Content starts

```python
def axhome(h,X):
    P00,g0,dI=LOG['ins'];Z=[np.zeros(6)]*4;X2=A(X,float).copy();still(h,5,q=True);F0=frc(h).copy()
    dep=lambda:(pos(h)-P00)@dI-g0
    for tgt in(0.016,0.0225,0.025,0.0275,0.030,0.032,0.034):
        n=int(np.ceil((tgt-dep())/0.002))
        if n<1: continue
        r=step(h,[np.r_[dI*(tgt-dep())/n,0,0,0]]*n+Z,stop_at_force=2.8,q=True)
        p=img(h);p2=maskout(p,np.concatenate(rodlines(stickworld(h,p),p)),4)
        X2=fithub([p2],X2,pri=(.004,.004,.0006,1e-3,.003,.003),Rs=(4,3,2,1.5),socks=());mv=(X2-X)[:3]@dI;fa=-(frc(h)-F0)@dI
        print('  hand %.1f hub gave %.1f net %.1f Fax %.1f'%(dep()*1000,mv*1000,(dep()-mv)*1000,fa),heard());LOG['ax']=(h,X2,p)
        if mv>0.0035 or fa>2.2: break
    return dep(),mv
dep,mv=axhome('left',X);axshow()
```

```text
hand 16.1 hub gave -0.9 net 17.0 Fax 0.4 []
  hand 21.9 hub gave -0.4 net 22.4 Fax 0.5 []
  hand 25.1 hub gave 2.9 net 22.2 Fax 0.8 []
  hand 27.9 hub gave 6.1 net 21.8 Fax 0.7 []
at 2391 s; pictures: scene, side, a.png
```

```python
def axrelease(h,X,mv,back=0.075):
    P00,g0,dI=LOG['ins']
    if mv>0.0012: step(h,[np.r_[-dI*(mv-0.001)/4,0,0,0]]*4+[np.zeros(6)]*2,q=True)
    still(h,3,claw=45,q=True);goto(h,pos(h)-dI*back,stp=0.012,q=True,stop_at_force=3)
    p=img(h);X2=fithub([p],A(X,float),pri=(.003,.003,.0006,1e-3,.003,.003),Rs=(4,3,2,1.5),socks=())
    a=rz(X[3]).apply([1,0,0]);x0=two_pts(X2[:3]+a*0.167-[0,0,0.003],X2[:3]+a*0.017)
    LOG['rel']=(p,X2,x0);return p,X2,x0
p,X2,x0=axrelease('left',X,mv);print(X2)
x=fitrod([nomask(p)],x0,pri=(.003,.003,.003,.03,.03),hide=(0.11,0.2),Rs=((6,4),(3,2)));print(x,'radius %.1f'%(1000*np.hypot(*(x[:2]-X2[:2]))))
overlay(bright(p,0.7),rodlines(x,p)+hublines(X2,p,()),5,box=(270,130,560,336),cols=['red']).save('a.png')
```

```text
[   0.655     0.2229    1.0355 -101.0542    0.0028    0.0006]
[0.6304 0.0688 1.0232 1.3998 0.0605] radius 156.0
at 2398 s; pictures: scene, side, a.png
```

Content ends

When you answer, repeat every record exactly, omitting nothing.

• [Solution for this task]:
```python
def axhome(h,X):
    P00,g0,dI=LOG['ins'];Z=[np.zeros(6)]*4;X2=A(X,float).copy();still(h,5,q=True);F0=frc(h).copy()
    dep=lambda:(pos(h)-P00)@dI-g0
    for tgt in(0.016,0.0225,0.025,0.0275,0.030,0.032,0.034):
        n=int(np.ceil((tgt-dep())/0.002))
        if n<1: continue
        r=step(h,[np.r_[dI*(tgt-dep())/n,0,0,0]]*n+Z,stop_at_force=2.8,q=True)
        p=img(h);p2=maskout(p,np.concatenate(rodlines(stickworld(h,p),p)),4)
        X2=fithub([p2],X2,pri=(.004,.004,.0006,1e-3,.003,.003),Rs=(4,3,2,1.5),socks=());mv=(X2-X)[:3]@dI;fa=-(frc(h)-F0)@dI
        print('  hand %.1f hub gave %.1f net %.1f Fax %.1f'%(dep()*1000,mv*1000,(dep()-mv)*1000,fa),heard());LOG['ax']=(h,X2,p)
        if mv>0.0035 or fa>2.2: break
    return dep(),mv
dep,mv=axhome('left',X);axshow()
```

```text
hand 16.1 hub gave -0.9 net 17.0 Fax 0.4 []
  hand 21.9 hub gave -0.4 net 22.4 Fax 0.5 []
  hand 25.1 hub gave 2.9 net 22.2 Fax 0.8 []
  hand 27.9 hub gave 6.1 net 21.8 Fax 0.7 []
at 2391 s; pictures: scene, side, a.png
```

```python
def axrelease(h,X,mv,back=0.075):
    P00,g0,dI=LOG['ins']
    if mv>0.0012: step(h,[np.r_[-dI*(mv-0.001)/4,0,0,0]]*4+[np.zeros(6)]*2,q=True)
    still(h,3,claw=45,q=True);goto(h,pos(h)-dI*back,stp=0.012,q=True,stop_at_force=3)
    p=img(h);X2=fithub([p],A(X,float),pri=(.003,.003,.0006,1e-3,.003,.003),Rs=(4,3,2,1.5),socks=())
    a=rz(X[3]).apply([1,0,0]);x0=two_pts(X2[:3]+a*0.167-[0,0,0.003],X2[:3]+a*0.017)
    LOG['rel']=(p,X2,x0);return p,X2,x0
p,X2,x0=axrelease('left',X,mv);print(X2)
x=fitrod([nomask(p)],x0,pri=(.003,.003,.003,.03,.03),hide=(0.11,0.2),Rs=((6,4),(3,2)));print(x,'radius %.1f'%(1000*np.hypot(*(x[:2]-X2[:2]))))
overlay(bright(p,0.7),rodlines(x,p)+hublines(X2,p,()),5,box=(270,130,560,336),cols=['red']).save('a.png')
```

```text
[   0.655     0.2229    1.0355 -101.0542    0.0028    0.0006]
[0.6304 0.0688 1.0232 1.3998 0.0605] radius 156.0
at 2398 s; pictures: scene, side, a.png
```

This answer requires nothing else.